In the Ansys Static Structural simulation, the following contact pairs are defined to accurately model the mechanical interaction within the valve assembly:

• Contact between the packing ring and the valve stem
• Contact between the packing ring and the valve body
• Contact between the packing ring and the packing gland
• Contact between the packing gland and the valve stem
• Contact between the packing gland and the valve body

These contact definitions are critical for simulating realistic stress distribution and deformation behavior under operating conditions.

Contacts (1) to (3) are set as frictional with a coefficient of 0.1, with the packing ring surface acting as the contact surface and the mating structural surfaces as target surfaces. Contacts (4) and (5) are defined as frictionless. Large deformation is enabled, and nonlinear analysis is performed using energy-based constant stiffness control for solution stability. The simulation includes both the initial compression of the sealing structure and the rotational motion of the valve stem. The displacement of the packing gland is constrained to zero in the X direction, and its rotation about the Z-axis is also fixed. Three load steps are applied:

Step 1: A small displacement ranging from 0 to 0.001 mm is applied to the lower face of the packing gland to avoid penetration between the contact and target surfaces due to excessive initial compression, which could otherwise cause numerical errors during the simulation.
Step 2: The displacement of the packing gland is then increased from 0.001 mm to the target value corresponding to the specified compression rate.
Step 3: The valve stem rotates relative to the packing ring at an angular velocity of 1.57 rad/s.

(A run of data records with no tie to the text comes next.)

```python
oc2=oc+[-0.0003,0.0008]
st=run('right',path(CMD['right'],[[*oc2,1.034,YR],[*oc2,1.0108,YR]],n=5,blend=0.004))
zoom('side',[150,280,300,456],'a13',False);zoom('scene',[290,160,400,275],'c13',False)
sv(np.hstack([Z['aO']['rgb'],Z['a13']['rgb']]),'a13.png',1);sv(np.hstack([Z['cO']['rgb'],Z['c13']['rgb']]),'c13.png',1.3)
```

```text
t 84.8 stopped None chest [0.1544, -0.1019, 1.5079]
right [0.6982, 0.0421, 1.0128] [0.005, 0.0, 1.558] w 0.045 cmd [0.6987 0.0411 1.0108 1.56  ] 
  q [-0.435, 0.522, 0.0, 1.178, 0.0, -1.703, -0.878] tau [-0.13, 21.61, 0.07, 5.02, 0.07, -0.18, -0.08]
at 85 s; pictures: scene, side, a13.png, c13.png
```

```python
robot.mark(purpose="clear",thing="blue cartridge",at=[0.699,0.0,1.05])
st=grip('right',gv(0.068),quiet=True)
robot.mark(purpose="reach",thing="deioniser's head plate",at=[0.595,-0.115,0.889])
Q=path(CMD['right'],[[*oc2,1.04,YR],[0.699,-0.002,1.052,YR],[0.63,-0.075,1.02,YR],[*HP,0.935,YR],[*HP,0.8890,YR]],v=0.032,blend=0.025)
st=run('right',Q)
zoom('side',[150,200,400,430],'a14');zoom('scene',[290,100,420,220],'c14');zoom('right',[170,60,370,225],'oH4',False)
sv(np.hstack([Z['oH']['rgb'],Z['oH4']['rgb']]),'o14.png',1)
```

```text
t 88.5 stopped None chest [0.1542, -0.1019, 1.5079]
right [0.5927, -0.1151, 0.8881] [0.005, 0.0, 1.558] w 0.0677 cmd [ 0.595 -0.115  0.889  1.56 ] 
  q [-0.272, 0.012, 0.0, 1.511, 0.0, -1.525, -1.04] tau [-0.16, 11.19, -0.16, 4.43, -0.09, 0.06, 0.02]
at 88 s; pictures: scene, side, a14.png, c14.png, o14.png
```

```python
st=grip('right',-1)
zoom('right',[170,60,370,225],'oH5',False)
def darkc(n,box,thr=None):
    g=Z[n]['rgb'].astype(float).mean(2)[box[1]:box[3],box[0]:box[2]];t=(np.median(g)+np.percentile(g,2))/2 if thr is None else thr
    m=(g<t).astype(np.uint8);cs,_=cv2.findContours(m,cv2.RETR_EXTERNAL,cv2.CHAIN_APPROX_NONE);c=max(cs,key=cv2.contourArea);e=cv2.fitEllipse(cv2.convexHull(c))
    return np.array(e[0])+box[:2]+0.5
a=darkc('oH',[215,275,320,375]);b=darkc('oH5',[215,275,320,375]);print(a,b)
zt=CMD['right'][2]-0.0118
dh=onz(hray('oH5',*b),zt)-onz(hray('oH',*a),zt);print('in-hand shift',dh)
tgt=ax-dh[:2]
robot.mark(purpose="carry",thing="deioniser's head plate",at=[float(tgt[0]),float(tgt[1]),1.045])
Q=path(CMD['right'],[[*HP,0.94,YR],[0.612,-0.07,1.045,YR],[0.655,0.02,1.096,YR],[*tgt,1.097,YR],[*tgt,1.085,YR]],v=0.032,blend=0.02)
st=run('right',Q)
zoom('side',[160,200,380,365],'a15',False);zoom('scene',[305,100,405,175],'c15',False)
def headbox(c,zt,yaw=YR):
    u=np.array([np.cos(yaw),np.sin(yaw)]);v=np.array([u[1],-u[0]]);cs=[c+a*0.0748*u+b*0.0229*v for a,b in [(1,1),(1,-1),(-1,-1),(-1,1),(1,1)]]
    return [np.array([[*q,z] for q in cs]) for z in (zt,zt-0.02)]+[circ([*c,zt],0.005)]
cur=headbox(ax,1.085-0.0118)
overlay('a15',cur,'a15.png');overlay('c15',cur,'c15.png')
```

Additionally, to simulate medium pressure penetration, an extra analysis step is introduced. The pressure is applied at the fluid-solid interface node located near the valve stem on the lower side of the packing, as illustrated in Figure 2. The APDL command “SFE” is used to adjust the loading area on the contact elements according to the contact status, thereby enabling the application of medium pressure.